ミニ・レビュー
グラスゴーで地道に活動を続けていた彼らが、ついにシングル(7)で大ブレイク。そして念願のメジャー・デビュー・アルバムとなったのがこれだ。さまざまな表情を見せるギター・サウンドに、エレクトロニカ・テイストなビート。この音は、UKロックの新世代を象徴するものだ。
ガイドコメント
英国からまたも注目バンドが登場。本作は、切り裂くようなディストーション・ギターと繊細なポップ・サウンドが美しい4人組のメジャー・デビュー作だ。大ヒット・シングル「ラン」収録。
収録曲
01HOW TO BE DEAD
3rdアルバム『ファイナル・ストロー』のオープニング・ナンバー。Vo.ギャリー・ライトボディの優しい歌声、シンプルなギター・ポップ・サウンドとエレクトリックの融合が、幻想的な世界を創りだす。
02WOW
軽快な8ビート・ロック・ナンバー。ノイジーなヴォーカルをはじめ、ザラザラした音質が荒削り感を生み出し、曲に勢いを与えている。優しさとクールさをあわせ持つ、彼ららしさが存分に発揮されている。
03GLEAMING AUCTION
Aメロの肩の力が抜けたシャッフルから、圧倒的な音圧のサビへの方向転換が痛快な8ビート・ナンバー。全編を通して力強く刻まれるダンサブルなリズムに、体を揺らさずにはいられないだろう。
04WHATEVER'S LEFT
ノイジーなギターで始まるオルタナティヴ・ナンバー。ハードなアレンジだが、ここでもVo.ギャリー・ライトボディは優しい歌声を響かせる。両者が融合することで、スノウ・パトロール独自の世界観を生み出している。
05SPITTING GAMES
シンプルなアレンジにより生み出される疾走感が心地よい、イントロからポジティヴ感全開のギター・ロック。「必死で言葉を絞り出そうとして、あきらめる」学生の甘酸っぱく切ない心中を描いた、アンセム的ナンバーだ。
06CHOCOLATE
全編を通してキャッチーなメロディが印象的なギター・ポップ・ナンバー。Vo.ギャリーが気負うことなく優しく歌うことで、犯してしまった失敗への後悔を嘆くといった詞の切ない世界観をうまく醸し出している。
07RUN
スノウ・パトロールのブレイクのきっかけとなったナンバー。Vo.ギャリー・ライトボディが意識的に低音で歌うAメロ。そこから大きく展開するサビの高揚感は絶品。UKギター・ロックのお手本ともいえる完成度の高い名曲。
08GRAZED KNEES
アルペジオ&ヴォーカルでしっとりと聴かせるスロー・ナンバー。シンプルなアレンジゆえに、美しいメロディが引き立ち、聴く者の心に響く。スノウ・パトロールの優しさが全面に出された珠玉のナンバー。
09WAYS & MEANS
マイナー・コードを刻むシンセサイザーと力強いビートが、ダークな雰囲気を漂わせるナンバー。「つまり僕たちはみんな暗い面があるということさ」と、人間誰しもが持ち合わせている暗部との葛藤を歌う。
10TINY LITTLE FRACTURES
ノイジーなギター&クラップで始まるアッパーな8ビート・ナンバー。「僕に行ける場所はあるんだろうか」と、若さゆえの不安にあふれた詞の内容だが、ダンサブルなアレンジが楽曲をポジティヴなものにしている。

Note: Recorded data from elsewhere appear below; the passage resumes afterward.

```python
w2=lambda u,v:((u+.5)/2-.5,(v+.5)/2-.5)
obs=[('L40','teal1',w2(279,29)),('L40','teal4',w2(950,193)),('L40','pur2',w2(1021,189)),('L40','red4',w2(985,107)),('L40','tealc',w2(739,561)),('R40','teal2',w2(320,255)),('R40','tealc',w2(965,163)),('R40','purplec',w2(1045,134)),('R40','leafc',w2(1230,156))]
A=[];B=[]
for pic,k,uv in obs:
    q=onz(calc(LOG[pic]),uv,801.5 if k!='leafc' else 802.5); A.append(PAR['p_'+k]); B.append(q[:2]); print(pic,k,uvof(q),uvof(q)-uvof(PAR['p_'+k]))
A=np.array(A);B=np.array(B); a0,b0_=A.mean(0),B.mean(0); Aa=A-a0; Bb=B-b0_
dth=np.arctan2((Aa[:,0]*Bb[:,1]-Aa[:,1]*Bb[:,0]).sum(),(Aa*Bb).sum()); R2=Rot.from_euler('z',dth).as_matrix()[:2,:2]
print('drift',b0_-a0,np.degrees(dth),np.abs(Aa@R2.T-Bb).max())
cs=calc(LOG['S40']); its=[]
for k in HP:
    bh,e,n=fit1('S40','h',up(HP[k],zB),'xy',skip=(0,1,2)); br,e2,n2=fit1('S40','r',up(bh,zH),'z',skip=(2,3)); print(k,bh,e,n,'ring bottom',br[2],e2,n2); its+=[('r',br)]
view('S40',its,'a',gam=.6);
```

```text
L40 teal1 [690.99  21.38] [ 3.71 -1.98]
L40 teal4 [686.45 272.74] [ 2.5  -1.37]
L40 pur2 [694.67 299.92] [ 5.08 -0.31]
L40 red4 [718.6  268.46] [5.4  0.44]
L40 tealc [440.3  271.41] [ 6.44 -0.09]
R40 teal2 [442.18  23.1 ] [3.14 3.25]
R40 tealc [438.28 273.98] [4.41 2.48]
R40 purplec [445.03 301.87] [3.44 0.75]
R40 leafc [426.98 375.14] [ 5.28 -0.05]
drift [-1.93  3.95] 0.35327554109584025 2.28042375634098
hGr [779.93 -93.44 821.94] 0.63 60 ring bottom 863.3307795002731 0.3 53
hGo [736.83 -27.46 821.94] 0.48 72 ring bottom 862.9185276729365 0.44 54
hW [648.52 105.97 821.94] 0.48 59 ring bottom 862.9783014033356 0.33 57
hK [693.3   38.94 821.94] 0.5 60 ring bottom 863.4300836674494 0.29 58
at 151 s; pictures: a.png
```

11SOMEWHERE A CLOCK IS TICKING
ギター&ドラムの変則フレーズが心地よいナンバー。Vo.ギャリーによるコーラスの、「きみに対して何でもやりかねないんだ」というささやくように紡がれるフレーズにグッとくる。静寂から一転してサビの圧倒的な音圧が曲全体を重厚なものにする。
12SAME
3rdアルバム『ファイナル・ストロー』のラスト・ナンバー。心地よいピアノが響くなか、優しい歌声で時として残酷な現実を歌う。「いつもと同じ」という言葉の向こう側に見え隠れする繊細な心情を描いた、珠玉のバラード。
13WE CAN RUN AWAY NOW THEY'RE ALL DEAD AND GONE
4コードで展開していくミディアム・ロック・ナンバー。コードの繰り返しや終始淡々としたヴォーカルだが、後半にチープなシンセのフレーズやコーラスを重ねることで、楽曲に確信めいたポジティヴィティを持たせている。
14HALF THE FUN
Vo.ギャリー・ライトボディのノイジーなヴォーカルがクールなロック・ナンバー。常軌を逸したかのようなギター・ソロも疾走感あるサウンドにぴったりとマッチし、ライヴでは盛り上がること必至だ。